The symptoms tend to cluster in one of three groups. A first group includes anxiety, panic episodes, automatic movements, shivering and convulsing. The second group involves auditory and visual hallucinations. The third cluster includes delusions and psychoses. Sufferers may complain of emotional exhaustion (previously known as neurasthenia). Somatic symptoms include regional or generalised pain and other abnormal sensations.

Although an ancient practice, qigong had a popular revival in China in the 1980s and 1990s. The Government of China expressed reservations about this qigong mass practice, commercialization and the rise of both qigong grand-masters and fraudsters. In response, Hence, zouhuorumo was referred to as qigong deviation.

== Theoretical models ==

=== Traditional practitioners ===
Practitioners of traditional Chinese medicine consider zouhuorumo a mental disorder induced by an imbalance of shen ( 神, "mind; spirit") and jing ( 精, "essence"), which are elements of the qi. In this case, the imbalance in the qi is caused by an intense focus on the individual's study and practice of qigong. This is a departure from the primary purpose of qigong which is to assist the individual to improve their physical, mental and spiritual well-being. The desire to quickly attain mastery of qigong in order to access special powers, gain wealth and fame or to escape from everyday life, leads the individual to become deeply immersed in the practice. Treatment includes herbal remedies and acupuncture.

=== Chinese psychiatry ===
The Chinese Society of Psychiatry in its publication, Chinese Classification of Mental Disorders (CCMD-2) describes the patient being well prior to practicing qigong and the symptoms beginning during or after qigong. Other psychiatric illnesses such as schizophrenia, mood disorder (anxiety or depression for example) or neurosis must be excluded.

===Western psychiatry===
In the Diagnostic and Statistical Manual of Mental Disorders of 2022, (DSM-V-rt), Zouhuorumo does not appear as a distinct diagnostic entity. Rather, it is categorised as a culture-bound syndrome. That is, a condition where reference to an individual's cultural heritage may aid the diagnostic process. Conversion disorder and histrionic personality disorder are also diagnoses considered in this context.

Zouhuorumo is described as a condition that may begin acutely after practicing qigong. Symptoms may include a feeling of detachment from reality, paranoia, psychosis and various physical symptoms. It occurs more frequently in people who are vulnerable to such reactions and those who are overly focussed in their practice of qigong.

Where the presentation of zouhuorumo is severe, the psychiatric community raises the possibility that the stress of intense practice of qingong unveils a latent psychosis. This is in contrast to a reactive psychosis. If possible predisposing psychiatric conditions such as schizophrenia, bipolar disorder and post-traumatic stress disorder are present, self-guided qigong practice is contraindicated.

=== Qigong community ===
Within the qigong community, zouhuorumo is attributed to improper practice. This may result from the inexperience of an instructor; incorrect instruction; impatience; becoming fearful, irritated, confused, or suspicious during qigong practice and/or overly intense focus. This improper practice represents incorrect channeling of qi.
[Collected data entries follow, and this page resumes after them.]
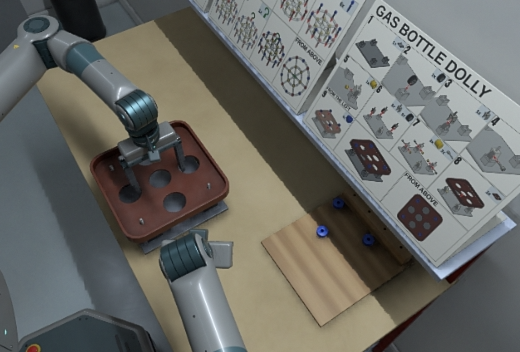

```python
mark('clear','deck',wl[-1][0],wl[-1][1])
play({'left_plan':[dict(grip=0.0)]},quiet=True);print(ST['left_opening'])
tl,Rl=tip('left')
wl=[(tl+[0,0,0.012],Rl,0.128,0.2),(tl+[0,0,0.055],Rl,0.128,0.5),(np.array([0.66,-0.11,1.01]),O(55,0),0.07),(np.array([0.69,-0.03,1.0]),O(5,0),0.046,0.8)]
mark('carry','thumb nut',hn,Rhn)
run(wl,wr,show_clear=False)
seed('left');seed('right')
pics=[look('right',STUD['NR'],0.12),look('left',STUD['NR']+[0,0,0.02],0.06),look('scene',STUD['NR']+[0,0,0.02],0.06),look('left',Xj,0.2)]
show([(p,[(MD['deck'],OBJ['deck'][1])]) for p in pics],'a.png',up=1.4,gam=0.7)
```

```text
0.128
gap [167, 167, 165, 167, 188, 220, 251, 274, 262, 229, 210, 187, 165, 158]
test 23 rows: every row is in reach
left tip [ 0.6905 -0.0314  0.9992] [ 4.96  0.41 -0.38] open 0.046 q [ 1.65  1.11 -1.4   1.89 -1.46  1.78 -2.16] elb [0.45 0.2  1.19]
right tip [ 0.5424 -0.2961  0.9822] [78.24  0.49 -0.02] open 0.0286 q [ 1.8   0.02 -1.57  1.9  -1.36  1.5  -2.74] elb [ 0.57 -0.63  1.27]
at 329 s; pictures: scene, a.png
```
The community suggests those who have signs of excess heat in the body such as sharp headaches and flushing, and who are easily excited, are anxious or have florid imaginations, should undertake qigong with frequent slow grounding movements. Conversely, those with excess cold symptoms such as dull headaches and cold extremities or who are prone to melancholy and dull thinking should, as a foundation of practice, use standing, faster movements and techniques that lift the qi.

The community advises that zouhuorumo can be self-managed with relaxation, walking, self-vibrating, self-patting, and self-massage. Clinical treatments can involve psychological counseling, expert guidance of practice, acupuncture, herbal treatments, massage, and external qi (a practitioner directs or emits their qi to help another person).